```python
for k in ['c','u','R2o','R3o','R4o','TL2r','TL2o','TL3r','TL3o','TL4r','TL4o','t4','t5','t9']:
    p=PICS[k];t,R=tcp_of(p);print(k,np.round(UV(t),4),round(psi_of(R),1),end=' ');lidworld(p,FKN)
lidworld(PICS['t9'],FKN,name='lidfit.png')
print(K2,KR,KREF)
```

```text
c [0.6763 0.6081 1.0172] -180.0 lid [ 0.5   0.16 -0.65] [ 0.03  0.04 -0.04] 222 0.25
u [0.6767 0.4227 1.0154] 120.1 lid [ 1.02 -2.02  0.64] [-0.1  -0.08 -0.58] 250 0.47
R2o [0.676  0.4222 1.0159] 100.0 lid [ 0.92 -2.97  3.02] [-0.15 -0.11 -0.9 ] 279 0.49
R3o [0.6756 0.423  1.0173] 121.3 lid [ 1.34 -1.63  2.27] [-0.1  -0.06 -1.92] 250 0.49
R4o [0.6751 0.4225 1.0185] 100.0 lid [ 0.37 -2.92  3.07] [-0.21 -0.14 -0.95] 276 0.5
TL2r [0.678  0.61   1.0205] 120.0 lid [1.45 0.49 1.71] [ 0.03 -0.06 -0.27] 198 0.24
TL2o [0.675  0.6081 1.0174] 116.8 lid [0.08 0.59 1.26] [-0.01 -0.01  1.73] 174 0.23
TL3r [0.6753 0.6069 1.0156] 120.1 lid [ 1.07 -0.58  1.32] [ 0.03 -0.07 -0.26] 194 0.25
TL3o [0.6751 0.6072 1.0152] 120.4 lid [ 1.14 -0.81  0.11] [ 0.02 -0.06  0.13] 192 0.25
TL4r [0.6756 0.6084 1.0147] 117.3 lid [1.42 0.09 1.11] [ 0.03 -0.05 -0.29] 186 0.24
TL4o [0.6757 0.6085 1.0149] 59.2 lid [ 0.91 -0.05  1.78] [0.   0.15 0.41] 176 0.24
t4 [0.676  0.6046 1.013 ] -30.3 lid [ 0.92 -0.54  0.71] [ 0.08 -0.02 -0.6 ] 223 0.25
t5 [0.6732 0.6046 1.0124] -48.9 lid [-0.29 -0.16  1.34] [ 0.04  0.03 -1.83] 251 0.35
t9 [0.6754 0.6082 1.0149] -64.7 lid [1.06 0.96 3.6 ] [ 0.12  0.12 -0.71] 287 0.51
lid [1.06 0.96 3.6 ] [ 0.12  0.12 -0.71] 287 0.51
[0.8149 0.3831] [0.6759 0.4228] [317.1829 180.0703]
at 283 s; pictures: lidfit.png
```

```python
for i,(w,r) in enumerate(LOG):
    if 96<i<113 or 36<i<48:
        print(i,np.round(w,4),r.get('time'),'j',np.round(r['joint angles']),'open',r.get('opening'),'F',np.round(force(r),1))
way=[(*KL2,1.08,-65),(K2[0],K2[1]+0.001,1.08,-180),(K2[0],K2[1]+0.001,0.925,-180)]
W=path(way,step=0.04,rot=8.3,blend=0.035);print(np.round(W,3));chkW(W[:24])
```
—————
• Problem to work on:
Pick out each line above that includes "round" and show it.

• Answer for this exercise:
    p=PICS[k];t,R=tcp_of(p);print(k,np.round(UV(t),4),round(psi_of(R),1),end=' ');lidworld(p,FKN)
        print(i,np.round(w,4),r.get('time'),'j',np.round(r['joint angles']),'open',r.get('opening'),'F',np.round(force(r),1))
W=path(way,step=0.04,rot=8.3,blend=0.035);print(np.round(W,3));chkW(W[:24])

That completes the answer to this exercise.